What is the main objective of an article like this?… I have no idea! Irresponsible scaremongering certainly springs to mind, along with disbelief. What happened to Faith?
This is not a matter of public relations, Earthly Humanism, or marketing. And this is NOT the place, the time or the subject matter for senseless speculation of utmost gravity!
This is the MOST HOLY SACRAMENT OF THE EUCHARIST, the Body and Blood of Our Lord Jesus Christ, instituted by Him at the Last Supper, with a simple and straight forward request: DO THIS IN MEMORY OF ME.
For 2020 years Christendom has honoured that promise, through and through, amid endless wars, plagues, sieges, catastrophes in Europe and elsewhere and terrible tragedies such as World Wars 1 and 2, persecutions, and even evil, demonic dictatorships such as the Soviet Union and China.
Despite all that, Our Lord Jesus Christ emerges, always radiant, always loving, always REAL and PRESENT, a magnet of the Christian Faith, the ultimate catalyst of the New and Eternal Covenant, declared at every Holy Mass during the Canon, at the Elevation.
COVID-19 is no different than any other calamity the miserable History of Humanity has landed on our doorstep. And as before in 2020 years of Christian History, Our Lord Jesus Christ shall rise again, because we shall raise HIM again. We shall raise him in churches, and if we are forbidden to do so, we shall raise HIM in the streets, in processions, in Open Air Masses, in the open and in hiding if it needs be.

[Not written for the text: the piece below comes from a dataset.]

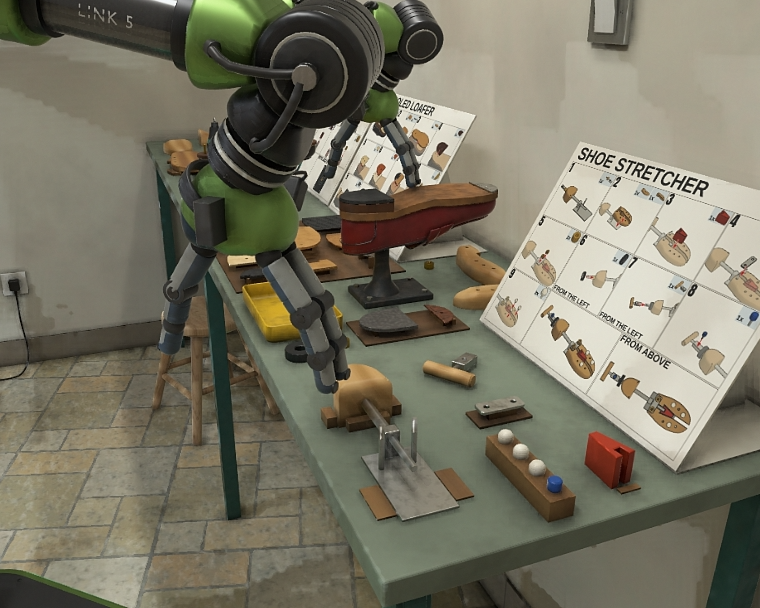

And we shall raise HIM again, in public places and in private homes, in gilded altars and on kitchen tables if it comes to that!
And why?!… Because He promised and so far has never failed us, to fulfil His Mission NEVER TO LEAVE US ALONE, even though He ascended to the Heavens.

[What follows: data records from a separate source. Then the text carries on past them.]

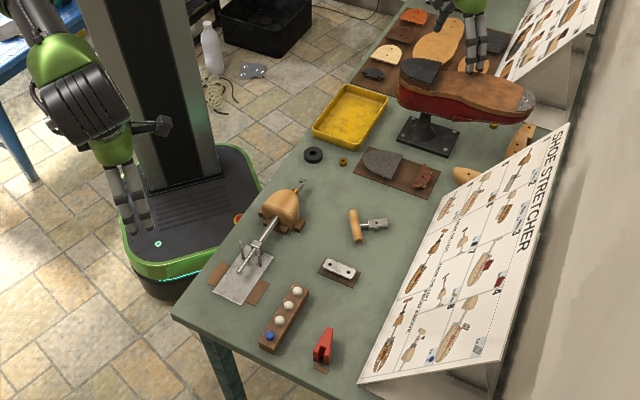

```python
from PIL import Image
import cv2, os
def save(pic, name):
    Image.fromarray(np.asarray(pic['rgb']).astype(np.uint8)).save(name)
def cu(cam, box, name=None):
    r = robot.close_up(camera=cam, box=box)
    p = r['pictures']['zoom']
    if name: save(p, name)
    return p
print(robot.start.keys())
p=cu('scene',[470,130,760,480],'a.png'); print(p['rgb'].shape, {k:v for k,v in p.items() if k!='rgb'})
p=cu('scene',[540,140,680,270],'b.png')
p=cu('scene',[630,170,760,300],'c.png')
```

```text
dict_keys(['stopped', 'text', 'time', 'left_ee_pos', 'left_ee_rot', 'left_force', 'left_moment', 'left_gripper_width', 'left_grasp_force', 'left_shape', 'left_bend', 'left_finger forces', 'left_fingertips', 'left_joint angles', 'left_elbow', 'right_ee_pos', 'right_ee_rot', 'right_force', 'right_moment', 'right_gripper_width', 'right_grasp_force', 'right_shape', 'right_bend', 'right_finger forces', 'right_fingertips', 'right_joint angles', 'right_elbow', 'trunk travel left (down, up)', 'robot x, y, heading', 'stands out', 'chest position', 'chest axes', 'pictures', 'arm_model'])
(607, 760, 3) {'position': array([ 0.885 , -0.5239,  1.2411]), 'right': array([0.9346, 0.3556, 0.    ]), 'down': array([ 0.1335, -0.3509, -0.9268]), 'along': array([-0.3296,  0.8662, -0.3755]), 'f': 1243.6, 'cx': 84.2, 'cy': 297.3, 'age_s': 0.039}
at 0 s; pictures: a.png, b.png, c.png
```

So the message for you, and ME, and all others in ALL CHURCHES is simple: Get AWAY from behind the comfort of a screen and a keyboard, put a washed and nicely ironed cassock on, get inside a cotta, grab a stole and get out, celebrate Mass as before. Ring the bells until they drop off the silent towers.
Get organised, invite local brass bands, CELEBRATE the Victory of Resurrection as it should be celebrated. Take the Holy Eucharist in procession from local churches to the Cathedral, stop all the traffic, make a splash, make noise. MAKE A FUSS!
Dying on the Cross for all of us is worth all of that and more, I believe.
Have FAITH! And for goodness sake, blog less, especially when you are bored, it results in train crash articles like this one. Do something else for the Love of God.
Regards.
The Faithful will come, because Love is more powerful than blogs, empty notions, cheap pseudo-debates and all that nonsense.